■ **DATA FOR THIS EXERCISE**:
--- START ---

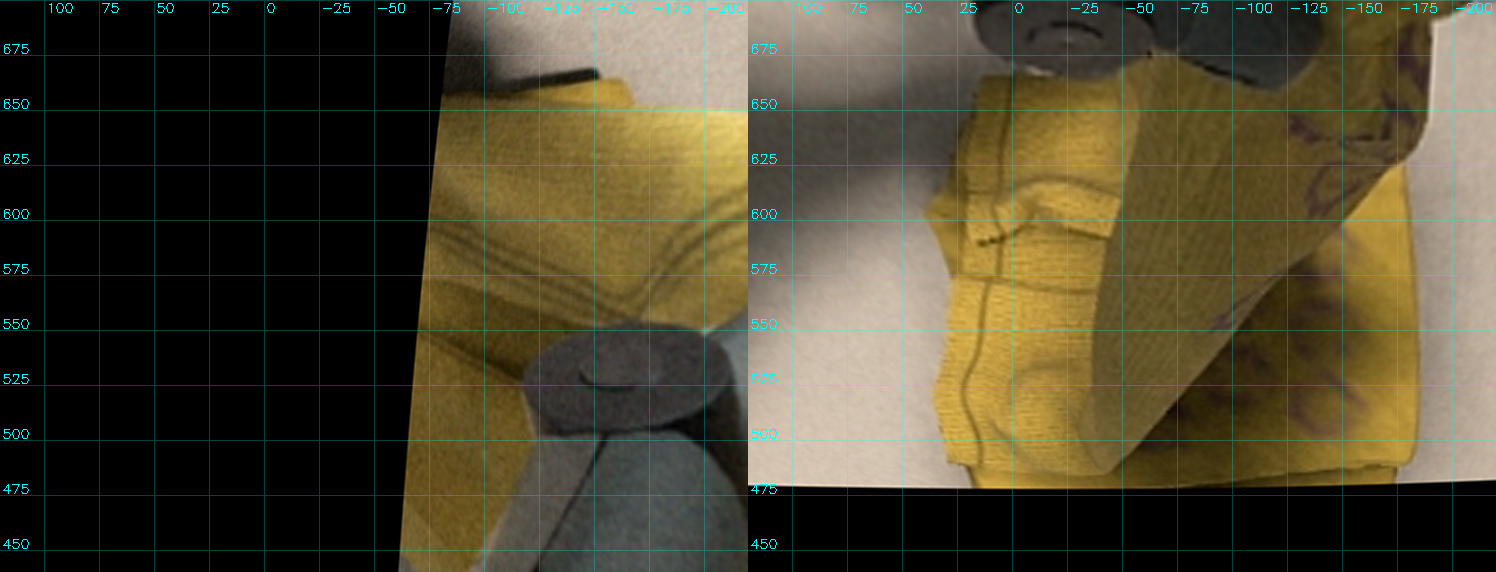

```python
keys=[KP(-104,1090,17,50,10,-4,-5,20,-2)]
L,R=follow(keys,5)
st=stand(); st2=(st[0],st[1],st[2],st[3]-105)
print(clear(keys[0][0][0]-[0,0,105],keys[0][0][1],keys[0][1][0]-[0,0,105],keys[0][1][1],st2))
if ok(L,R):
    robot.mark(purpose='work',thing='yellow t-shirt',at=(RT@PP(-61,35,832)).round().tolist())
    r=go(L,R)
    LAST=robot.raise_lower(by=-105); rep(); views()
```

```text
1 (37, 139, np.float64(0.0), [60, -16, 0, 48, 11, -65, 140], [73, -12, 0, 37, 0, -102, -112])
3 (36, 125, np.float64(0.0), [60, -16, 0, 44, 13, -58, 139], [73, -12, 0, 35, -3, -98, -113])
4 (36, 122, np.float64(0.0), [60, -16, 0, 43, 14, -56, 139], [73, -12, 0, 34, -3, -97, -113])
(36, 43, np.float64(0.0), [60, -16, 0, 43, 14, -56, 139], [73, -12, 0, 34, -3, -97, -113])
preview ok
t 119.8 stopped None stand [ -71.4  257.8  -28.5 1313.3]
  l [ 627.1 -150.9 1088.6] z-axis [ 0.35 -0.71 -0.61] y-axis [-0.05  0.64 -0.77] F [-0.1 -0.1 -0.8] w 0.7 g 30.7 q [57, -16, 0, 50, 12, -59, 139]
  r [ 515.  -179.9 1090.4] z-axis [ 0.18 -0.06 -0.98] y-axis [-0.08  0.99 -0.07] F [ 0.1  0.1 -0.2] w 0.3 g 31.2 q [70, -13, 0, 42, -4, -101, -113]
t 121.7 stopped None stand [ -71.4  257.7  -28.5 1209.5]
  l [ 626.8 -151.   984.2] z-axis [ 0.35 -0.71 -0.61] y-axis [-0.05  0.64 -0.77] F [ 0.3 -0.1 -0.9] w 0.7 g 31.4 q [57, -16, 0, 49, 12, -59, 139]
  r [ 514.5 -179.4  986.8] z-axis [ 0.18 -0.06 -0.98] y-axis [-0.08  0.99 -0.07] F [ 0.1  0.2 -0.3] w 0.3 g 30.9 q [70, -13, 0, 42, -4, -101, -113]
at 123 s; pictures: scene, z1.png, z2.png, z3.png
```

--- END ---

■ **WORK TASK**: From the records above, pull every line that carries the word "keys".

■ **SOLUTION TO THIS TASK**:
keys=[KP(-104,1090,17,50,10,-4,-5,20,-2)]
L,R=follow(keys,5)
print(clear(keys[0][0][0]-[0,0,105],keys[0][0][1],keys[0][1][0]-[0,0,105],keys[0][1][1],st2))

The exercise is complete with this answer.